How to call a struct array to function?

There are two classes named employee in your code. One is in the global namespace, which is declared (not defined) in the declaration of the function readFile. The other class named employee is defined locally in the main function. These two are absolutely unrelated types.

That's why the compiler is saying that it cannot convert main()::employee* to employee*: it's trying to convert from the main-local type to the global type (and of course that's not possible).

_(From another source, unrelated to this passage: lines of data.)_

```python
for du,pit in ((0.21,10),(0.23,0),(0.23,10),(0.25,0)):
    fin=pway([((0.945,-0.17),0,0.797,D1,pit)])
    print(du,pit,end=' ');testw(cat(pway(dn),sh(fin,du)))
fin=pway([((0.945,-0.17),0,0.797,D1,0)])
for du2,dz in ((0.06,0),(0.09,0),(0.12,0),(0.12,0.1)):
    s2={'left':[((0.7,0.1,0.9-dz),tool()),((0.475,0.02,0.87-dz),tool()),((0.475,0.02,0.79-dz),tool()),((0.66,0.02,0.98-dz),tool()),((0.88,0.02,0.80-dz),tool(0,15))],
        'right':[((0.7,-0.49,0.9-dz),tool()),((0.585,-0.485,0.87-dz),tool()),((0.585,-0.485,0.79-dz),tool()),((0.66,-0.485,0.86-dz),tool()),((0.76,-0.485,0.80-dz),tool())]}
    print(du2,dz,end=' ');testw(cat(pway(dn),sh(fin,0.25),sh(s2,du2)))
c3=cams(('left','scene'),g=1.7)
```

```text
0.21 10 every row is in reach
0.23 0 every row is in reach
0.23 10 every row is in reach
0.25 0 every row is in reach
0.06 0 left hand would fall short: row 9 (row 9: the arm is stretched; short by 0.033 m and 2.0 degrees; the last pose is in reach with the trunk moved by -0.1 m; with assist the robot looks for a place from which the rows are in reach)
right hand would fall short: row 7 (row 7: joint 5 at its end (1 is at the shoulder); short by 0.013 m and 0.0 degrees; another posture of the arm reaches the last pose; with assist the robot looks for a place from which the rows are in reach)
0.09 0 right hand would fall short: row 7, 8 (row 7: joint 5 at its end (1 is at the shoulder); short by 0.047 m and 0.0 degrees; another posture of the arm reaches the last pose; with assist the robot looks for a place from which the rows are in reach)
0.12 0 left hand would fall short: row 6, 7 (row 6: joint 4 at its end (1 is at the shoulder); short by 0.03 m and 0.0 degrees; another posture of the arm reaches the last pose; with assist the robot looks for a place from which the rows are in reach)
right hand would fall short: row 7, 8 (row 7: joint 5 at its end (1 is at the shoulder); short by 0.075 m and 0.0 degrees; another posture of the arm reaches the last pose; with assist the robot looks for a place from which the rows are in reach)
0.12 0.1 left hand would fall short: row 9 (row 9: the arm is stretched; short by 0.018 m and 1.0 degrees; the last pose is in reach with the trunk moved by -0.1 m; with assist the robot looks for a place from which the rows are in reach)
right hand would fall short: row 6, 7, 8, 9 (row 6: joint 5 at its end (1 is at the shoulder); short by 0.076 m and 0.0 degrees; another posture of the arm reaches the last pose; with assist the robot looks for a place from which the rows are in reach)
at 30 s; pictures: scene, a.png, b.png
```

What you should do is move the definition of struct employee outside main, so that main creates objects of the global type:

#include <iostream>
#include <fstream>
using namespace std;

struct employee {
    string name;
    int id;
    float salary;
} array[size];

int readFile (ifstream *inFile, employee array[]);

int main () {
    int size = 10;
    employee array[size];
    ifstream inFile;
    readFile(&inFile, array);
    return 0;
}

int readFile (ifstream *inFile, employee array[]) {
    inFile->open("pay.txt");
    if(inFile->fail()) {
        cout << "fail";
        exit(1);
    } else {
        cout << "success";
    }
    return 0;
}

Also note that in C++, it's not necessary (nor common) to write struct employee, just employee is enough (as I did in the code above). Unlike in C, there is no "tag namespace", type names use the same scoping rules as everything else.